GOLF club chiefs are suing an Inverclyde landowner after their course was churned up by around a dozen escaped horses.

The equine hoofing on the fairways and greens of Port Glasgow – which lasted at least six hours – caused an estimated £36,000 worth of damage.

Now the proprietor of a field where the animals were kept is facing a legal battle after witnesses declared that fencing – which should have kept them penned in – was ‘non-existent’.

The revelations emerged during the trial of Kilmacolm farmer William Baxter, who was cleared of a charge of maliciously driving his tractor through the fence at speed.

Golf club secretary Gordon Foster told Greenock Sheriff Court how he was alerted to the fact that 11 horses were on the course on October 20 2014.

Mr Foster said: “I got a call from the head greenkeeper at 8am.

“We had to phone the police and we tried our best to gather up the horses.

“It took us all day, until about two o’clock in the afternoon.”

Mr Foster, three greenkeepers and a neighbouring farmer were involved in the emergency corralling operation.

The club secretary said: “We got some buckets of food and the horses started to follow us down the third fairway.

“They had been on the third fairway, the fifth fairway and also behind the fifth tee.

“We were also trying to keep them off of the 14th green.”

The court heard that there had been an almost identical incident of horses encroaching onto the golf course in November 2013.

Club bosses were forced to reduce the size of the course from 18 holes to 12 holes and they also suffered a dip in membership numbers in the wake of that episode, it was stated.

The court heard that the land on which the horses were being kept - at High Auchenleck Farm in Port Glasgow - is owned by a Mark Graham.

Farmer William Baxter, of nearby Gryffeside Farm, Kilmacolm, had been accused of ramming the fencing with his tractor sometime between October 1 and 29 2014.

But a succession of defence witnesses told how the barrier was never fit to keep the animals confined within the field.

The golf club’s head greenkeeper of 26 years standing, James McCurdy, said: “The fence that was meant to contain the horses was non-existent.”

Port woman Caroline Turner - who had kept two horses on Mr Graham’s land between December 2013 and April 2014 – said: “The fencing just wasn’t secure.

“I was getting phone calls through the night to go and get horses.”
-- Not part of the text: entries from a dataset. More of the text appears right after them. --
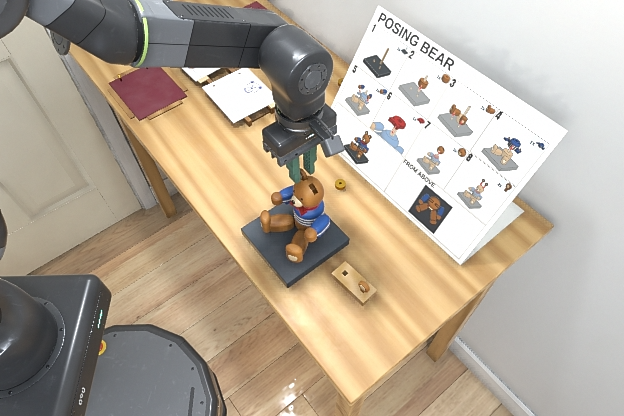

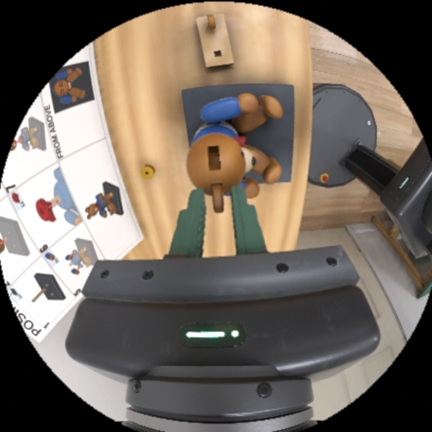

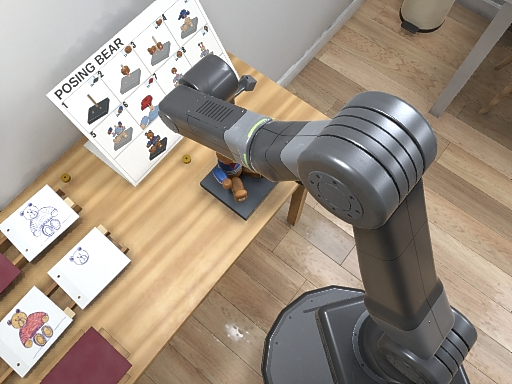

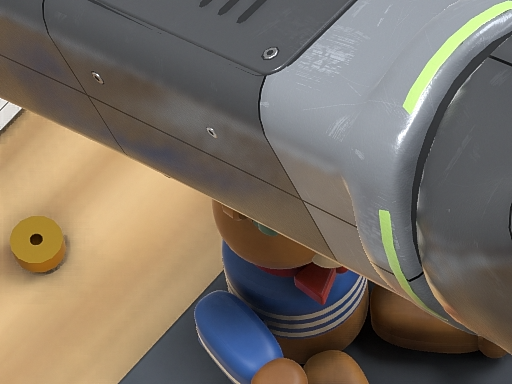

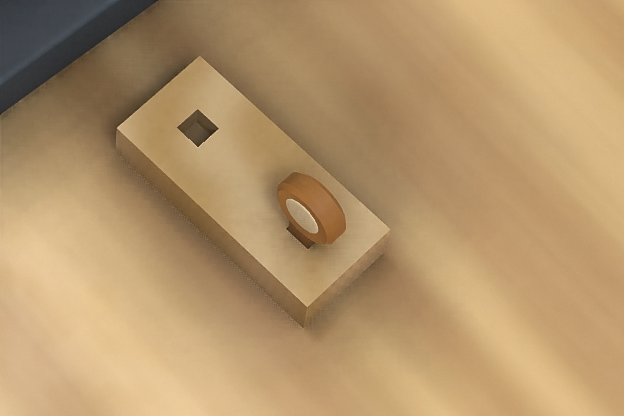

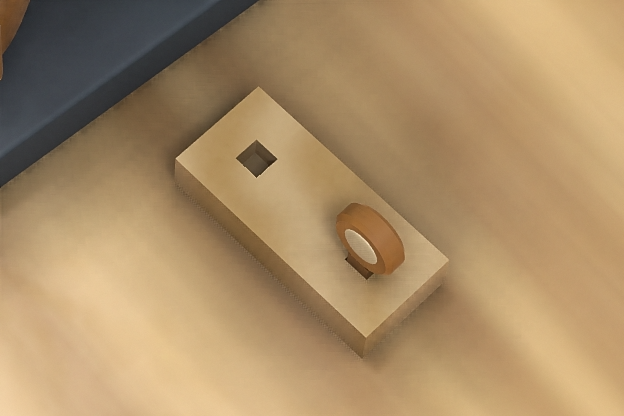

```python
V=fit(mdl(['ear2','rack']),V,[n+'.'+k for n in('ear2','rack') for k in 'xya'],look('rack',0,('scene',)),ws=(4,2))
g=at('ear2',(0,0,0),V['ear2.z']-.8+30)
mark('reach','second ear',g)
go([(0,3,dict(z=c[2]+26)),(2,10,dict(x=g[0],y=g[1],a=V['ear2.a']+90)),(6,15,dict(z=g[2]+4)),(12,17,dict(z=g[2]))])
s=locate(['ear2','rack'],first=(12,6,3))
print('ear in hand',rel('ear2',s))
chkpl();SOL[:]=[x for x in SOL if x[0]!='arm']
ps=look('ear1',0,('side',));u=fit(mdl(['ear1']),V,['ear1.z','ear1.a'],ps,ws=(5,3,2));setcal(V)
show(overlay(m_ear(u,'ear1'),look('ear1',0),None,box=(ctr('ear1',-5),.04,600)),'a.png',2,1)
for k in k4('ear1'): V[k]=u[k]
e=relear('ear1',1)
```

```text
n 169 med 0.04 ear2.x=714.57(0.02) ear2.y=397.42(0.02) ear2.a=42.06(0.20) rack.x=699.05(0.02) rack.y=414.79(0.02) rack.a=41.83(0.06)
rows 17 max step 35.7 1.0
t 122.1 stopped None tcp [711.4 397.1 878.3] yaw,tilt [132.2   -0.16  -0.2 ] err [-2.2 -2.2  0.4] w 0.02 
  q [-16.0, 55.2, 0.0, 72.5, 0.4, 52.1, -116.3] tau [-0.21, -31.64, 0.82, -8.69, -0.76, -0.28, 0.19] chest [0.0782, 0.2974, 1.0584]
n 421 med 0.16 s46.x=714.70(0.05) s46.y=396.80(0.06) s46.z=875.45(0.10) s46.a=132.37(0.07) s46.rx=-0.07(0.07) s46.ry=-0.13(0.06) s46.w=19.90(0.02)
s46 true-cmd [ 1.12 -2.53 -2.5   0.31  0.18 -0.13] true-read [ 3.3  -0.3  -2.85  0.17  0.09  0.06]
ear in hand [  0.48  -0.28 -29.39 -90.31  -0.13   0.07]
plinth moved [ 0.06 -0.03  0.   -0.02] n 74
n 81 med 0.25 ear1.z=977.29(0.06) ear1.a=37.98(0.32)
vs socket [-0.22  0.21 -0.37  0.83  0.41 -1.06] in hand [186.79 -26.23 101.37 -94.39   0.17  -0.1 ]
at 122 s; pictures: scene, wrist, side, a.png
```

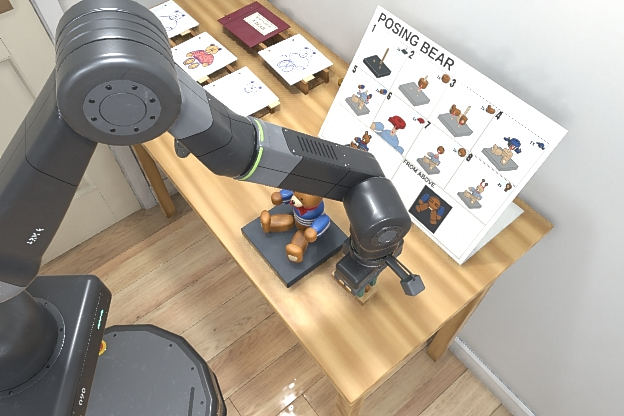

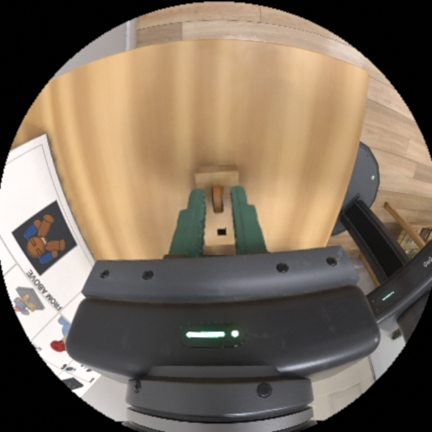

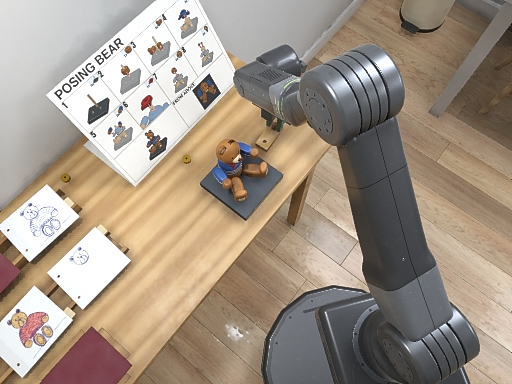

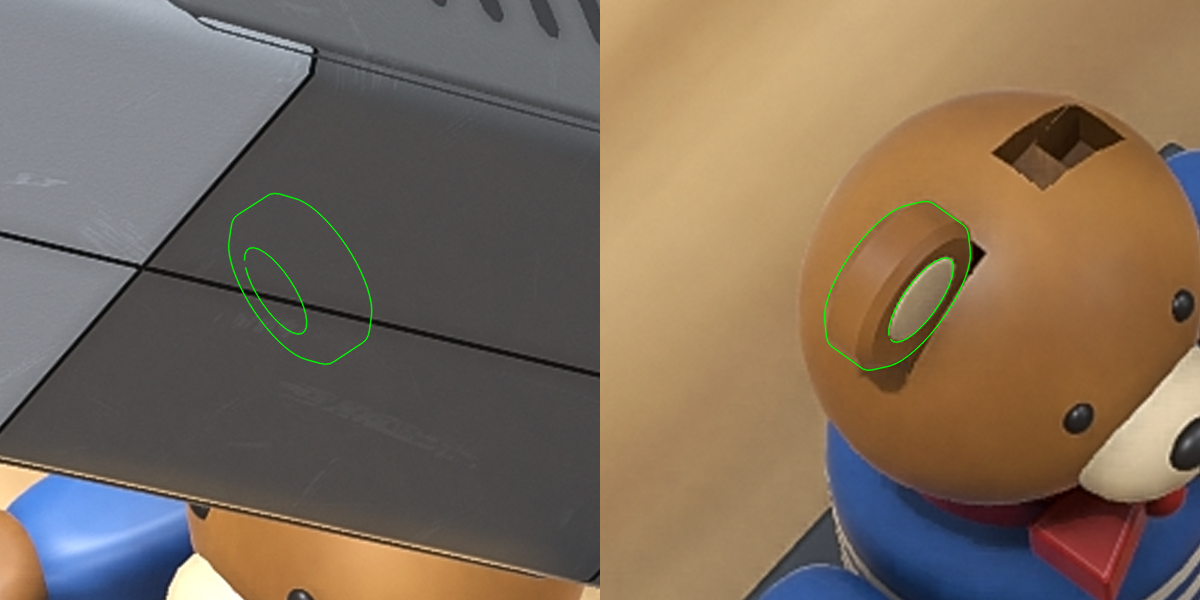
Miss Turner told how she had been in contact with one of two women who lease the field from Mr Graham, adding: “I was like, ‘How can you lose 11 horses?’.

Sheriff Craig Turnbull found Mr Baxter not guilty following a two-day trial.

The lawman said: “It is not necessary for me to go into all of the evidence.

“I am not satisfied who the relevant part of the fence belongs to, or where this happened - if it happened at all.”

Mr Baxter said afterwards: “It is a big relief that this is over.

“A person can make an allegation and it costs them nothing, but this has cost me huge sums of money to defend myself.”

It is understood that a hearing into Port Glasgow Golf Club’s claim against Mr Graham is scheduled to take place in May.